Checking a few more of these ways in France, it does look like some care was taken to prevent over-noding. Most of them are just barely over 1.0 nodes/meter. And at this point it should also be noted that closed ways are actually having their first/last node counted twice because of the way the database stores the node membership information. Since I was originally looking for over-noded highways I didn't take this into account. So technically a lot of these French buildings might be just under 1 node/meter. But the fact that there are so many of them right on this (arbitrary) limit is still interesting.
There are a few other source tags I recognize as well. CanVec is imported from Canadian government data. NHD is the National Hydrography Dataset here in the US from which some people have imported rivers and lakes. I know several of these water feature imports have had problems with ridiculous over-noding. Some of it has been fixed but a lot remains. MassGIS is the Massachusetts GIS office which has been used for some local imports. In particular, the most over-noded way that I showcased above is from this MassGIS building import.
Of course the second most popular source tag is blank which doesn't tell us much. A tiny random sample shows there are a couple of imports that didn't use any source tag and some are just very detailed manual mapping.
I think finding what I was originally looking for (over-noded TIGER ways) is going to take some more digging. This post kind of got hijacked by the big red blob in France but I think I'll call it quits for now and do some more poking to find the TIGERs I'm after. If there is a lesson so far, I think it can be summed up as:
- Sanity check your imports! Tiny objects with a large number of nodes are an obvious sign that there is something weird going on in your conversion to .osm format. It is possible that the object was represented as a parametric curve in the source and the conversion to OSM format tried to recreate that as closely as possible within the constraints of our x/y coordinate system.

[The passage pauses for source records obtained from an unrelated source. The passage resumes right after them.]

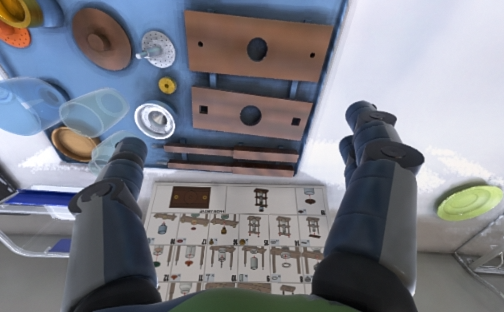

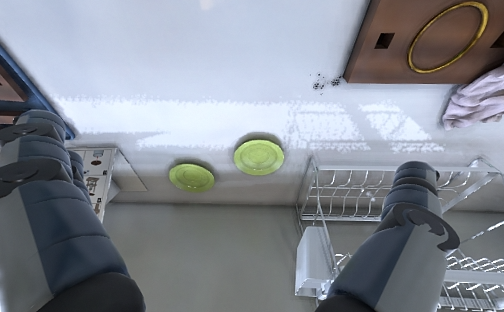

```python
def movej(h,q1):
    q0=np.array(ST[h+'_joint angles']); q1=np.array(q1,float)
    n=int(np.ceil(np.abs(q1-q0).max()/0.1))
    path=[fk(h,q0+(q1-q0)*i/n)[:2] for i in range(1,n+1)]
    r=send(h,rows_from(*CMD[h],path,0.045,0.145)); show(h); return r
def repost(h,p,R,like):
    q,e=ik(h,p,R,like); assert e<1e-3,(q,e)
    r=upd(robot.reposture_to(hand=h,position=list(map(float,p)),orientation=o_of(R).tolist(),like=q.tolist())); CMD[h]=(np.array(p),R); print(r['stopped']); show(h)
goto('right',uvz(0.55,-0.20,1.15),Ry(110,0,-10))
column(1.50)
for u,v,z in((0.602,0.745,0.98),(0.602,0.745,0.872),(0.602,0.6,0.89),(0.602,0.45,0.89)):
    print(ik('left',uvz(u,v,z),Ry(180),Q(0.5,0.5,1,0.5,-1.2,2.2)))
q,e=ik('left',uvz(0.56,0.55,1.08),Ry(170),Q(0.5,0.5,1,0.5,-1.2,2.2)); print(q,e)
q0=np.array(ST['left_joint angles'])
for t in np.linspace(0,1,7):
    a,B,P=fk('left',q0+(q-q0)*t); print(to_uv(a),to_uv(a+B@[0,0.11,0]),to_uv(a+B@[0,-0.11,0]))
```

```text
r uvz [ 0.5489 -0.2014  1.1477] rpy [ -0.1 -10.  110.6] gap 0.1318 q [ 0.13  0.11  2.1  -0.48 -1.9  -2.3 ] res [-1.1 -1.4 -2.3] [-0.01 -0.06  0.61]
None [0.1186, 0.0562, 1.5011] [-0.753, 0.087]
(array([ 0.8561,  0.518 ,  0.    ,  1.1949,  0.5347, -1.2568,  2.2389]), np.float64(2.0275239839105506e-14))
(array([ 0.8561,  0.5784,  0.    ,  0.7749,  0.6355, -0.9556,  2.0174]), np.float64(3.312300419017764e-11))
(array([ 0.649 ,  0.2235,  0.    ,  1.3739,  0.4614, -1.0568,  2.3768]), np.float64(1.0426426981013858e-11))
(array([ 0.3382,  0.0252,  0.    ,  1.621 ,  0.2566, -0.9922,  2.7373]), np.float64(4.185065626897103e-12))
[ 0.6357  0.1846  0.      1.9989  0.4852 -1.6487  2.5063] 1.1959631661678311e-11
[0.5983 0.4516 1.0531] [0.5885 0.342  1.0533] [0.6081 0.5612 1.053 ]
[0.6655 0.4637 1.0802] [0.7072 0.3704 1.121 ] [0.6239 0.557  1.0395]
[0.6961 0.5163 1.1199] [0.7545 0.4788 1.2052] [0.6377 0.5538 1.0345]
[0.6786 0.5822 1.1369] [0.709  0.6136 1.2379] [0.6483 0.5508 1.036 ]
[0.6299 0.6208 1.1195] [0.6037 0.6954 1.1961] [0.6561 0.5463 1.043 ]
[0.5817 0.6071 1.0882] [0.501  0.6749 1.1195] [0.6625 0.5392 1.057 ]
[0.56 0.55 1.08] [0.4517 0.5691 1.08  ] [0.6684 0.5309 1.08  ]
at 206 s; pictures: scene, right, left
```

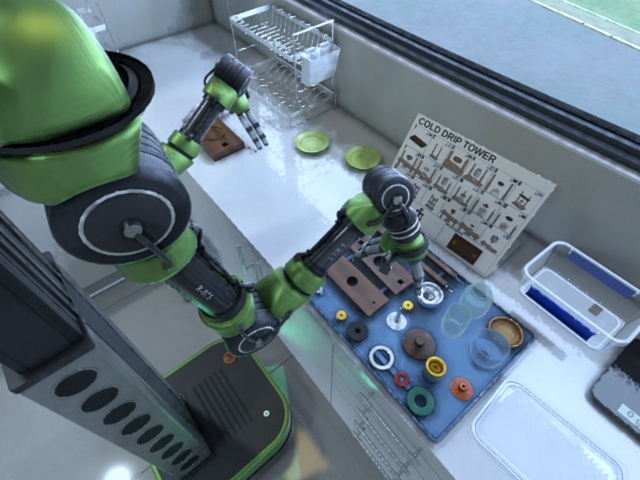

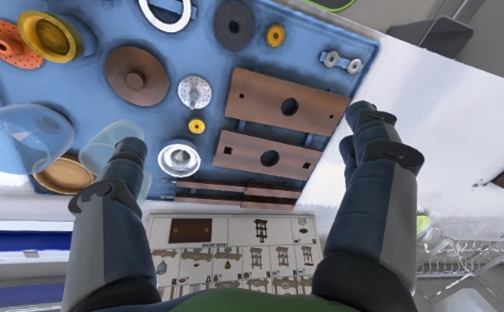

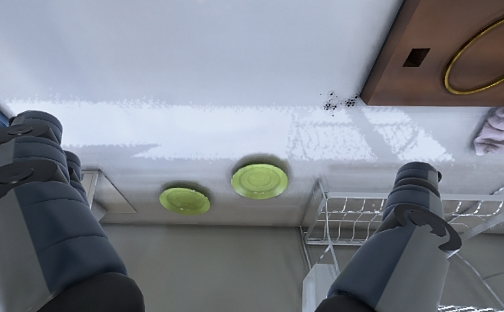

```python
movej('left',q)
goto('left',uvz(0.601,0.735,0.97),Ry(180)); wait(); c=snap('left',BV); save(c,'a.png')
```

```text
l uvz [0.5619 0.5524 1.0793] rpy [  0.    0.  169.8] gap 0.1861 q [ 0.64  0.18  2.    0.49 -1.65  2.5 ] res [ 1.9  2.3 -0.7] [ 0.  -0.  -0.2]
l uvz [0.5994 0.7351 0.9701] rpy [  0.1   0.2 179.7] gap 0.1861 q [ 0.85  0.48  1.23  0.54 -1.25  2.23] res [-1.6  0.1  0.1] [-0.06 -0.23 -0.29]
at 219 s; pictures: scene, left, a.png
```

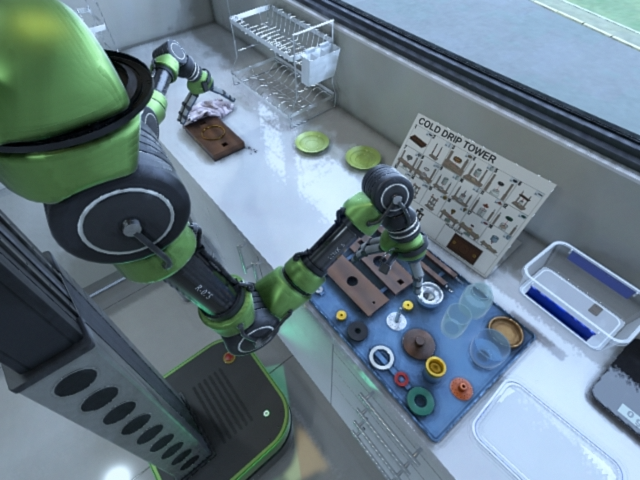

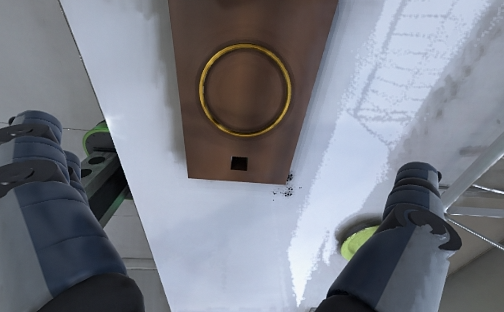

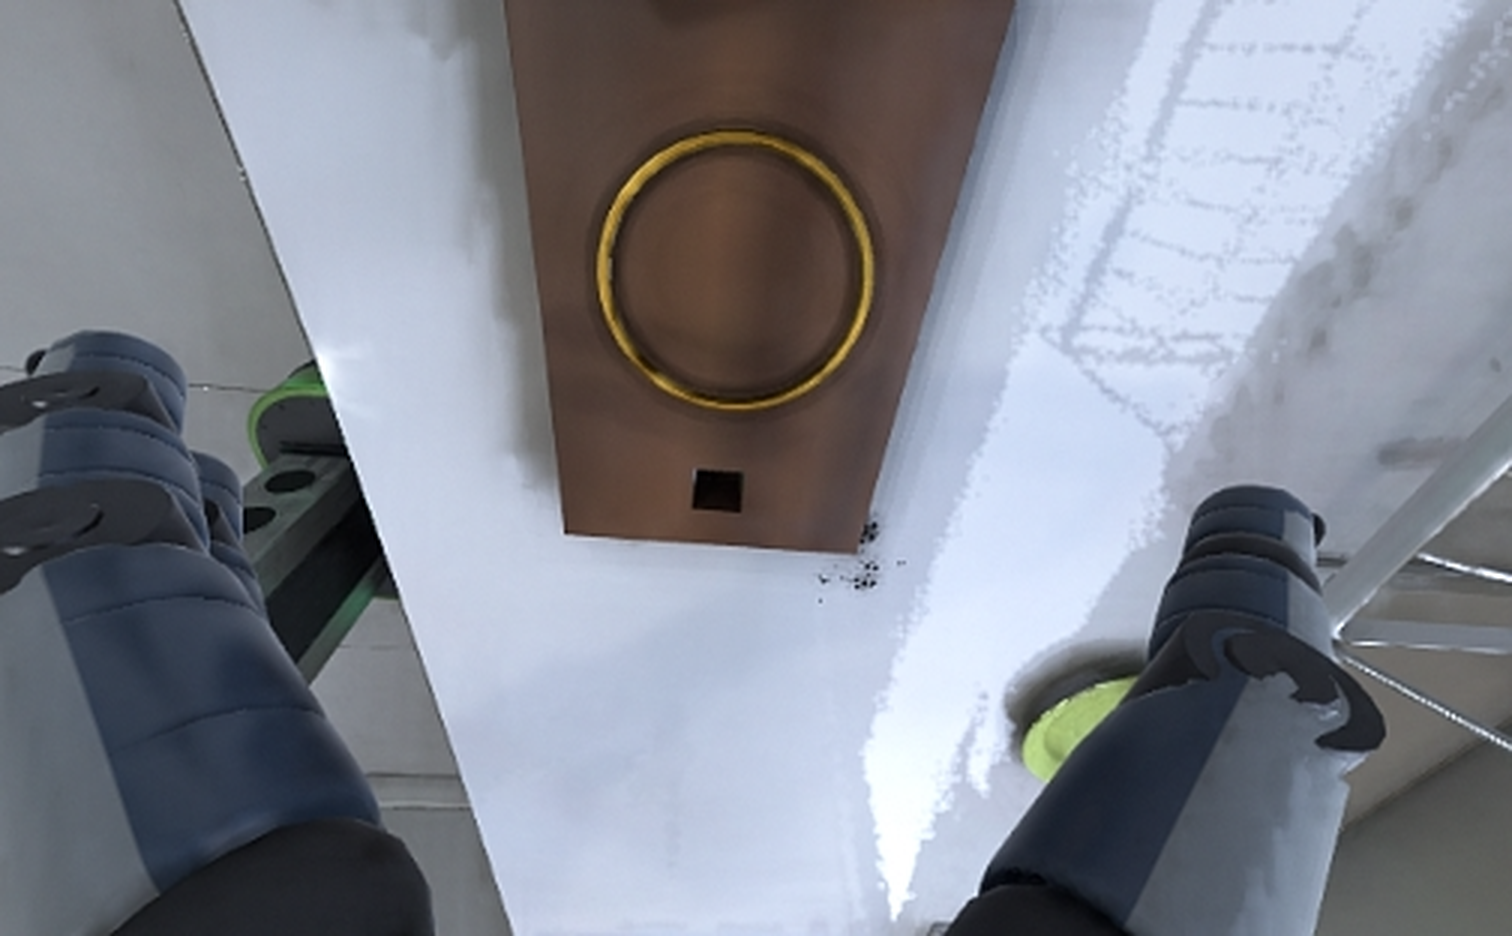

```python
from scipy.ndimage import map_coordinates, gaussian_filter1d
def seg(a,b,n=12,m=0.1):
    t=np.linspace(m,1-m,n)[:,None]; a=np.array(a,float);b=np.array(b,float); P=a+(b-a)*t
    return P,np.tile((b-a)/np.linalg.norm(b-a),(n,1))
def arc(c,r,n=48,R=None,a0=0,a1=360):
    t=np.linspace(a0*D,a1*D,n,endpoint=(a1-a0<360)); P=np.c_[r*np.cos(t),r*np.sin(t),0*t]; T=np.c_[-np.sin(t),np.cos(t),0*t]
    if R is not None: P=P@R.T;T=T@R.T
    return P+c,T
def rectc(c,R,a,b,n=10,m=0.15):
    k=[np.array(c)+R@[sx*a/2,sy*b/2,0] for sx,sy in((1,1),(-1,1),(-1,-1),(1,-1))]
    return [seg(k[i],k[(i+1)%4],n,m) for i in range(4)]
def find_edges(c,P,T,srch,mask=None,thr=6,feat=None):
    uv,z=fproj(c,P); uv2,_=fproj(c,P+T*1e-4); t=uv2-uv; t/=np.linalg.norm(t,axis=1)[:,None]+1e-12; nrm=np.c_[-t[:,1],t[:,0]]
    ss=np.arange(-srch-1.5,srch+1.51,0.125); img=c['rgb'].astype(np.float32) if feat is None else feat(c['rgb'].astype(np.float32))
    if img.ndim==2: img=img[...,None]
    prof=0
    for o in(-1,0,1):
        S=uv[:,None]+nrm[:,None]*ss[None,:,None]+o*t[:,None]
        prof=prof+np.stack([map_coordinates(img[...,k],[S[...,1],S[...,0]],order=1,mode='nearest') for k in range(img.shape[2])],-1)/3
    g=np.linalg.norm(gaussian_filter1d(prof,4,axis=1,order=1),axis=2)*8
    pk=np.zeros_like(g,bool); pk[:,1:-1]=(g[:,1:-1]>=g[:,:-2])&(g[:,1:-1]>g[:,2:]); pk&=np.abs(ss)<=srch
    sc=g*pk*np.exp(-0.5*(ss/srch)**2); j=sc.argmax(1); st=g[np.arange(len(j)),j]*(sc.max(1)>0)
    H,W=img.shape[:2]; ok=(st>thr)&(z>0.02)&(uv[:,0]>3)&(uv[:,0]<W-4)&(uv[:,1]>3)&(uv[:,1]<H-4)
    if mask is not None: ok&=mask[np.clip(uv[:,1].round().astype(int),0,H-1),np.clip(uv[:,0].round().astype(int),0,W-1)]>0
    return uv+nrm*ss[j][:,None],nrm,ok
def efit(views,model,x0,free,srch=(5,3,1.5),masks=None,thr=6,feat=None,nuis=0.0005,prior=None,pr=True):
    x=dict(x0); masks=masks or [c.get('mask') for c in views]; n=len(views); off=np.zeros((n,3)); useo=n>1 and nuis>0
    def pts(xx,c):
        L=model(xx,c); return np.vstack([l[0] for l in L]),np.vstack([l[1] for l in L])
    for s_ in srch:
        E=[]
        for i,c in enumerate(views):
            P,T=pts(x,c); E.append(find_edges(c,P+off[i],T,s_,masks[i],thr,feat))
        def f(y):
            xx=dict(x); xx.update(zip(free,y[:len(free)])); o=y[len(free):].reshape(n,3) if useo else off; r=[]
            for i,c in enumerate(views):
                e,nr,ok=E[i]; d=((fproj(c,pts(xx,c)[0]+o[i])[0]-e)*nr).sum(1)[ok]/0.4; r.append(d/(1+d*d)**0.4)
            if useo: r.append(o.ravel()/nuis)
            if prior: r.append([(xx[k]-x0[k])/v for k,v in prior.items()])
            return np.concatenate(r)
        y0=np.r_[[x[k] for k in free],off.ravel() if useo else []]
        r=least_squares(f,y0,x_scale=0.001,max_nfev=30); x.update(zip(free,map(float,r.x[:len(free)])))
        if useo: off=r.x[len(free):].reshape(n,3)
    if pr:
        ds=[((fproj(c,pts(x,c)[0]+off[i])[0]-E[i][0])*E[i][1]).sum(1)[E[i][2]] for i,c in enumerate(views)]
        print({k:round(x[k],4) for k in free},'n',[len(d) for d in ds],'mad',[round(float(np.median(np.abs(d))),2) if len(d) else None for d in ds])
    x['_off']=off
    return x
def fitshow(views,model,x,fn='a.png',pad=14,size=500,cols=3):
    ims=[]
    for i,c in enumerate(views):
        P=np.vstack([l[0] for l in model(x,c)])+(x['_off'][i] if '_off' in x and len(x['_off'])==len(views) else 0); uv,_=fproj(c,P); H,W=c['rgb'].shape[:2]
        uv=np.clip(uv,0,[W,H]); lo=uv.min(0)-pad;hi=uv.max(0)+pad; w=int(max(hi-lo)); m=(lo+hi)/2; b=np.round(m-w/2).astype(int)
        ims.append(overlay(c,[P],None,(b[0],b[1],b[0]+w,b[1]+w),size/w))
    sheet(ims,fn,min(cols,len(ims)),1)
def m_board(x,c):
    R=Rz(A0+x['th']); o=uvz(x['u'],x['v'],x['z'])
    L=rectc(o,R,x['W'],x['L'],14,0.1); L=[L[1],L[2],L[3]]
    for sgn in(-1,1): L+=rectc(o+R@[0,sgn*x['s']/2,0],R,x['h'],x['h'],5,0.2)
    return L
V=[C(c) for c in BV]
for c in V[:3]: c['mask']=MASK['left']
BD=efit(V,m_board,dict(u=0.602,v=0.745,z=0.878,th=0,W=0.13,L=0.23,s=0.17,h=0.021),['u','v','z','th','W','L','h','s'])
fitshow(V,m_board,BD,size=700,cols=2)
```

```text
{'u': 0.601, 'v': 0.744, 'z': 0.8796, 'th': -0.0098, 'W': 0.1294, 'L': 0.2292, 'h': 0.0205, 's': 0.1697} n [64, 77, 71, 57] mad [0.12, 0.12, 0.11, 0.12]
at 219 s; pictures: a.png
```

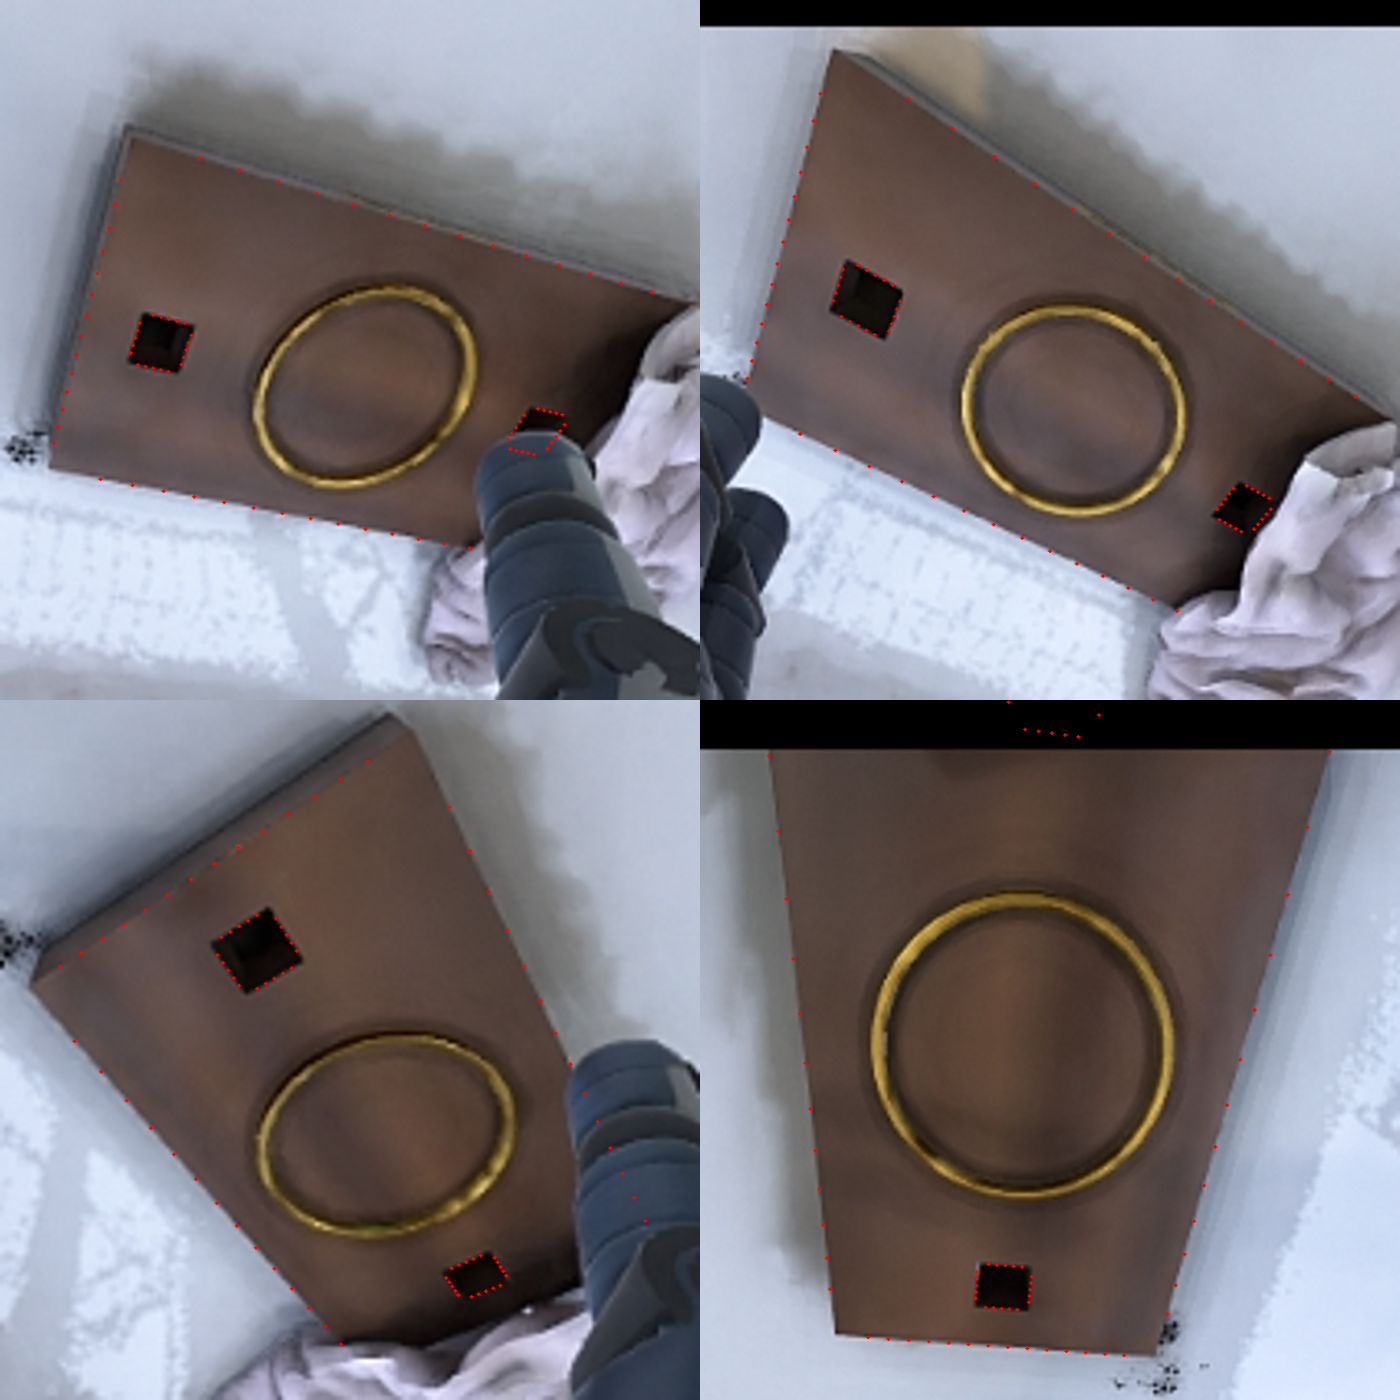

- Imports are not human data. Even in France where this building import is generally viewed as a good thing and a lot of checking and verifying of the data has taken place, the data is still very distinctly different from most of the OSM database that has been created by hand. This may not be a bad thing in every case but it is definitely something to think about when proposing and executing an import.